All tithing commanded in the Bible is agricultural – flocks and crops. It went to Levites and Priests who did not have any inheritance of land. It was the last, not the first, of ten parts. A second tithe was used to celebrate the pilgrimage feasts. A third tithe was given to the poor. There is disagreement as to exactly when the second and/or third tithe applied.
As stated at the beginning of this post, we are not going to draw a conclusion. Whether or not you can or should tithe now is a decision you must reach yourself. As a general observation, I can say that almost everything I ever heard in church (and in some Messianic congregations) is nothing at all like what is described in the Bible.
But while you are deciding about tithing – give, and give generously.

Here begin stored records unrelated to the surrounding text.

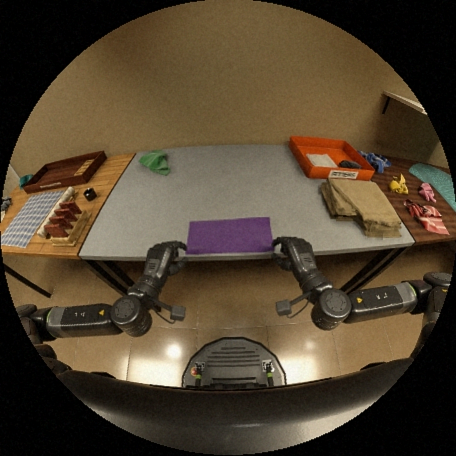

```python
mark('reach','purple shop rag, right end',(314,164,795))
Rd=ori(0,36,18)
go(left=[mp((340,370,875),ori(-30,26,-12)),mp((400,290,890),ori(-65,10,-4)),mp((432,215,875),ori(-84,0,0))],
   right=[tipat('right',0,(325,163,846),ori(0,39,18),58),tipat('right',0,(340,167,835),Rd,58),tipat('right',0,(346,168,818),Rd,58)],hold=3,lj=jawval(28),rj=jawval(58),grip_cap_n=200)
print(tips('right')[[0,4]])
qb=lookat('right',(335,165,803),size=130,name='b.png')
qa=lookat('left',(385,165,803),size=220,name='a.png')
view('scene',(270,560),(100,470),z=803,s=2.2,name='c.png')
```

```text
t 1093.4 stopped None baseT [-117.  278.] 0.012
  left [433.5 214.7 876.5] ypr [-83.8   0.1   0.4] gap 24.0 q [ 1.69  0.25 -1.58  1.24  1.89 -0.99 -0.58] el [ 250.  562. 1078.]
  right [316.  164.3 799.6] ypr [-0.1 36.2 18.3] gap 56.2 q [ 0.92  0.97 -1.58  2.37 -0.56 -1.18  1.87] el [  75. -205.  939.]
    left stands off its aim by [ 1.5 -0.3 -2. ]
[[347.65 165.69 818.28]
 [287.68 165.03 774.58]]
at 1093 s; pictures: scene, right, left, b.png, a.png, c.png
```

Unless marked otherwise, Scripture quotations are from the New American Standard Bible (NASB) © The Lockman Foundation
Scripture quotations marked ESV are from The ESV Apocrypha © 2017 by Crossway, a publishing ministry of Good News Publishers. Scripture quotations marked ESV 2009 are from The ESV Apocrypha © 2009 Oxford University Press
2 thoughts on “On Tithing”
I believe that tithing should not be imposed on believers in Yeshua but that they have the obligation/debt of love and must participate in the growth of the spread of the gospel of Christ, freely, according to their availability. Experiencing the saying: there is more joy in giving than in receiving… as Christ gave himself, so you also give. And to those who impose an economic tax, passed off as tithing, with the excuse of supporting the ministry and the minister, we recommend reading Paul’s words: those who do not work do not even eat. If a community sets out to support a minister, truly Anointed by God is free to do so, but this is not the law of Christ. In the same way the anointed minister will not ask anything for which he was sent to preach, as a minister of God and not to ask for money. This is his honor, to serve God.

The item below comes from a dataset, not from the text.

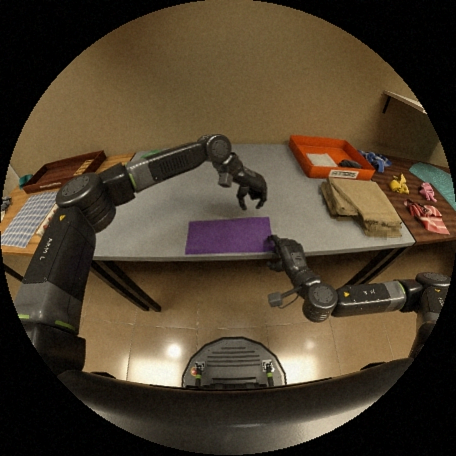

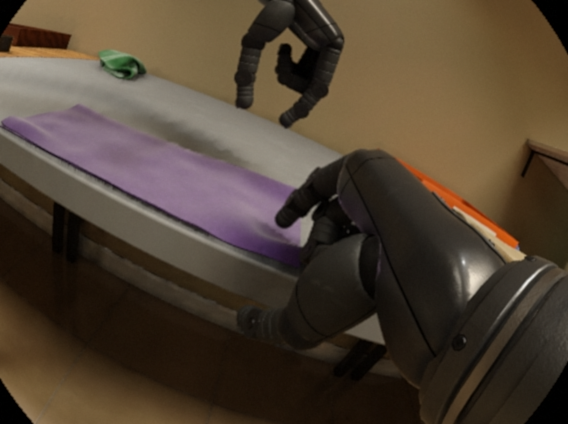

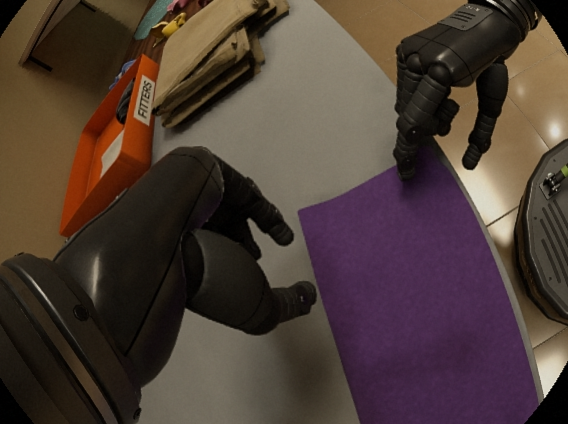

Also I wanted to ask if it was possible to receive an interlinear bible PDF format I would like to translate it into Italian. Shalom.
(Translated by Google Translate)
Thank you. I have heard similar teaching before. Of course the churches disagree. Can you please confirm that the second tithe was eaten (as a feast) with guests by the tither. Was any given away and not included in the feast?